Finalement, cet évangile n'est pas des plus simples si nous voulons en vivre, le vivre. Il nous suggère sans doute un équilibre. Etre comme Marthe qui n'est pas dans la passivité, le verbiage et les bons et pieux sentiments mais dans la pratique très concrète du service de l'autre. En même temps ne pas oublier qu'accueillir l'autre, c'est aussi accepter de recevoir de lui, de s'ouvrir à sa nouveauté et à la part d'inconnu où risque de nous entraîner sa rencontre. Etre aussi comme Marie, humblement assis pour recevoir et écouter, pour accepter de sortir de nos a priori, de nos habitudes, de notre mentalité, de nos idées.

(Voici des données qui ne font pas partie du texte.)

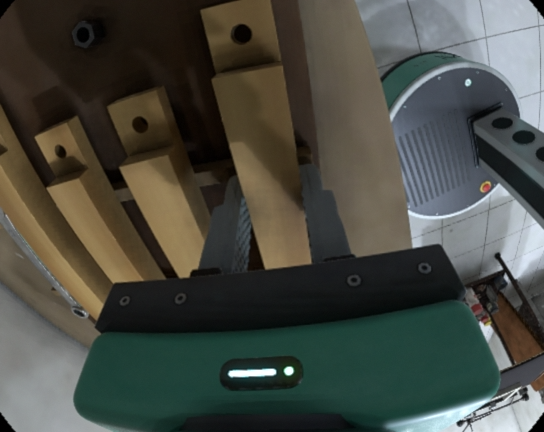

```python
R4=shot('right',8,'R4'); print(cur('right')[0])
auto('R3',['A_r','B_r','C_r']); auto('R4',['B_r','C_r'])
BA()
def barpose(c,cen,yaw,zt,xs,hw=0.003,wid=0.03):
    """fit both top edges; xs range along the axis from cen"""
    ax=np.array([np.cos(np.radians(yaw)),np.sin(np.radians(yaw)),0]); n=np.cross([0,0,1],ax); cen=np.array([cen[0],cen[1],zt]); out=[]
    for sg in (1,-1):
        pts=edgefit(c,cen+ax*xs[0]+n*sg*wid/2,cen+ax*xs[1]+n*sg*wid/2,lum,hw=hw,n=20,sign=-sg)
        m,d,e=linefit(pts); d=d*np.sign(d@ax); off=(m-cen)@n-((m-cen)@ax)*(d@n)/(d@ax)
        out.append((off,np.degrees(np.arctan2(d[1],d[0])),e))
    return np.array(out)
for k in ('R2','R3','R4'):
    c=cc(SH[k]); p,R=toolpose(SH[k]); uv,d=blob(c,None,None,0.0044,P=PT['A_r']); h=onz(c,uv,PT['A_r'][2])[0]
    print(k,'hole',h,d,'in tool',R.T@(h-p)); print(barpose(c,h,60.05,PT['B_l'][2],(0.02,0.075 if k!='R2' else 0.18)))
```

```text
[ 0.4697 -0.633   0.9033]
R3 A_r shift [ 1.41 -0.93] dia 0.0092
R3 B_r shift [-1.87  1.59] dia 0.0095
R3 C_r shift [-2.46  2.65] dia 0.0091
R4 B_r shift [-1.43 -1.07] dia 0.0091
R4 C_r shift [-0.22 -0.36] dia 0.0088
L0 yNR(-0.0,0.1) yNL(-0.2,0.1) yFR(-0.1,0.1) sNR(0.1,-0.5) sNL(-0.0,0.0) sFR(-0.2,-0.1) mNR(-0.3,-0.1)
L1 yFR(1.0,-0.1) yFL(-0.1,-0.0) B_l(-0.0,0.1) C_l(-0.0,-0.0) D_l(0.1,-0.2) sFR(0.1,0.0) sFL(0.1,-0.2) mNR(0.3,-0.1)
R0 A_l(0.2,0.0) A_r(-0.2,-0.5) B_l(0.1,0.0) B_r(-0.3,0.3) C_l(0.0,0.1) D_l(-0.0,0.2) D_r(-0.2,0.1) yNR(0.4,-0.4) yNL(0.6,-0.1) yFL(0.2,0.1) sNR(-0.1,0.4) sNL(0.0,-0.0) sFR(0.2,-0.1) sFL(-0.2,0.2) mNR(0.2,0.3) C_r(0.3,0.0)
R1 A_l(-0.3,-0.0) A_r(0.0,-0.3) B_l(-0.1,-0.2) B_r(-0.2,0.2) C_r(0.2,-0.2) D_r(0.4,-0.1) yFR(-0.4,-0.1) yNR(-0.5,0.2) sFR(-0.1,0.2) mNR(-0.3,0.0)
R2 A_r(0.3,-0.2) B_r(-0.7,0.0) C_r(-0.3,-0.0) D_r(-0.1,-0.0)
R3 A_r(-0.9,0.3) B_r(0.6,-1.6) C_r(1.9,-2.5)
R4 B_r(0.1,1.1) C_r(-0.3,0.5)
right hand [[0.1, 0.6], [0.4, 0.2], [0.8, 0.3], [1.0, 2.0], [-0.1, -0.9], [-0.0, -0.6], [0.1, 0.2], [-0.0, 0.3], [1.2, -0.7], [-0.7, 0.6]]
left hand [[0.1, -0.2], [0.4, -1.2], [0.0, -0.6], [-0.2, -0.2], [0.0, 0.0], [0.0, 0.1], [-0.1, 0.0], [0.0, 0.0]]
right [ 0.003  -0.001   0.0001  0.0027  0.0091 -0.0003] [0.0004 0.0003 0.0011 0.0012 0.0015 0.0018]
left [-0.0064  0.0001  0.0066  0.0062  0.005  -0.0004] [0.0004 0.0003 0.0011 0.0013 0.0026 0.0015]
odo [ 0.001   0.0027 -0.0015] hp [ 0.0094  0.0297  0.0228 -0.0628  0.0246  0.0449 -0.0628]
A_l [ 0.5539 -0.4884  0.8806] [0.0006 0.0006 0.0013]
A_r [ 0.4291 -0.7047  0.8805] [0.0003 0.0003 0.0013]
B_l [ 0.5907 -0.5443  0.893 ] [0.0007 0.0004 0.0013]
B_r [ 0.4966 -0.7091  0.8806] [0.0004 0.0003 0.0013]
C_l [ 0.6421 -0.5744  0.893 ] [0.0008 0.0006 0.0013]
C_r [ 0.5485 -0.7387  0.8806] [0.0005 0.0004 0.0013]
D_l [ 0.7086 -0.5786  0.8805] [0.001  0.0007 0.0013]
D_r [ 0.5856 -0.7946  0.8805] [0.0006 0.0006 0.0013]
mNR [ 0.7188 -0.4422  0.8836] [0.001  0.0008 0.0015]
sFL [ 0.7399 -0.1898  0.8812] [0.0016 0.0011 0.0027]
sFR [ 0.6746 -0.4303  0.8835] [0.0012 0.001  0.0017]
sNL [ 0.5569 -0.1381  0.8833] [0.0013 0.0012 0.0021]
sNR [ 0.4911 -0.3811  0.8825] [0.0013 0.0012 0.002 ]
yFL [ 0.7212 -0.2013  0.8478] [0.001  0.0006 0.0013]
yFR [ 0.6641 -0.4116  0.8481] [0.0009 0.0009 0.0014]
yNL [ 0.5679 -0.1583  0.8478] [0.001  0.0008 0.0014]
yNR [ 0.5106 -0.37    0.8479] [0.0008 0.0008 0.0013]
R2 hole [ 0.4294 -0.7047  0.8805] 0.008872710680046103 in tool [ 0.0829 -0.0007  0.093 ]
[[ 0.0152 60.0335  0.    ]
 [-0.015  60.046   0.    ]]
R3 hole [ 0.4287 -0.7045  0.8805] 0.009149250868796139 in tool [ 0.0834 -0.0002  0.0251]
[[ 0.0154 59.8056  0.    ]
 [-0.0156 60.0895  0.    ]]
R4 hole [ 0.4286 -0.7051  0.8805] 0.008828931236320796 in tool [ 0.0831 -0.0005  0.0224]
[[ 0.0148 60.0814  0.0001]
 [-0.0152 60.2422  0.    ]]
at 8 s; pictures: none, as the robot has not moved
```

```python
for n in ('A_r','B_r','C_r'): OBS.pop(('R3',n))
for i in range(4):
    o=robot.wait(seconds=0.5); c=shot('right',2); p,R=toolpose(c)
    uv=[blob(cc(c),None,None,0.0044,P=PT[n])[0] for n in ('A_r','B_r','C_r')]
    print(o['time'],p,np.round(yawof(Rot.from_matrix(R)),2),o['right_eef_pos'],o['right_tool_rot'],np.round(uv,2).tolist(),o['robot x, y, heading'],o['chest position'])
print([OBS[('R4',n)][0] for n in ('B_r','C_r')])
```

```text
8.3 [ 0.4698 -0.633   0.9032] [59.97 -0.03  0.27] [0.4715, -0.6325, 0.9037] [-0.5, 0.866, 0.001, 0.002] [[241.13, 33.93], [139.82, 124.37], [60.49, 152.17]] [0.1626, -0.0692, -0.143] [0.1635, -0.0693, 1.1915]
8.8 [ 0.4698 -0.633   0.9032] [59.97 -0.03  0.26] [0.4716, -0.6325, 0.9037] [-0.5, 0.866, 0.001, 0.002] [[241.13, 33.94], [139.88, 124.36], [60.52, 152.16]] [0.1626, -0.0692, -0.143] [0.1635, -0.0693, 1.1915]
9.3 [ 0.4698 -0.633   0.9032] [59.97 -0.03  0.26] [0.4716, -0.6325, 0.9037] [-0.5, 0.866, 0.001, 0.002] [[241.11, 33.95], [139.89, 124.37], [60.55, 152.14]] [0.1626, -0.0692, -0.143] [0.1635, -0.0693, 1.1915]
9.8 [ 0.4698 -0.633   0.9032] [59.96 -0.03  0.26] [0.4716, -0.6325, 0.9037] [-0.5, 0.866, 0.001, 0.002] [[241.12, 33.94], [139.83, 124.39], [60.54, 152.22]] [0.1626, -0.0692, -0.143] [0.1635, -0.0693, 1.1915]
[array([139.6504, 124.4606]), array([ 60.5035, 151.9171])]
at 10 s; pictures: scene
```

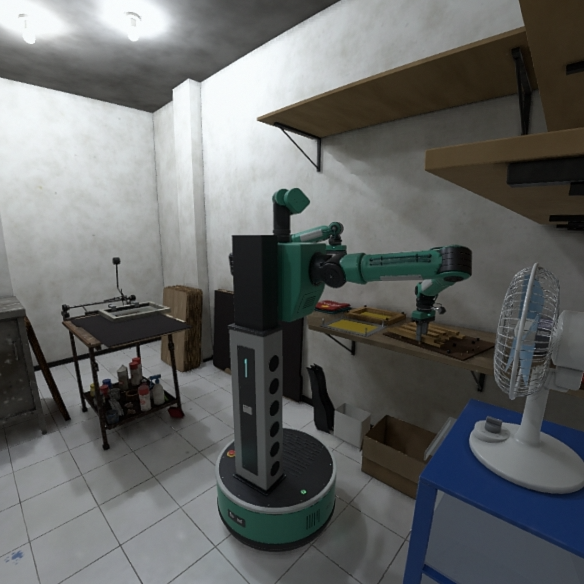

Accepter de changer notre regard sur nous-mêmes, sur les autres, sur la vie. Et notre regard sur Dieu. Accepter la Parole de l'autre comme Bonne Nouvelle. Accepter l'inconnu de Dieu.
Avec Abraham et Sara, avec Marthe et Marie, gardons cette phrase de la lettre aux Hébreux : "N'oubliez pas l'hospitalité : elle a permis à certains, sans le savoir, de recevoir chez eux des anges" (He 13).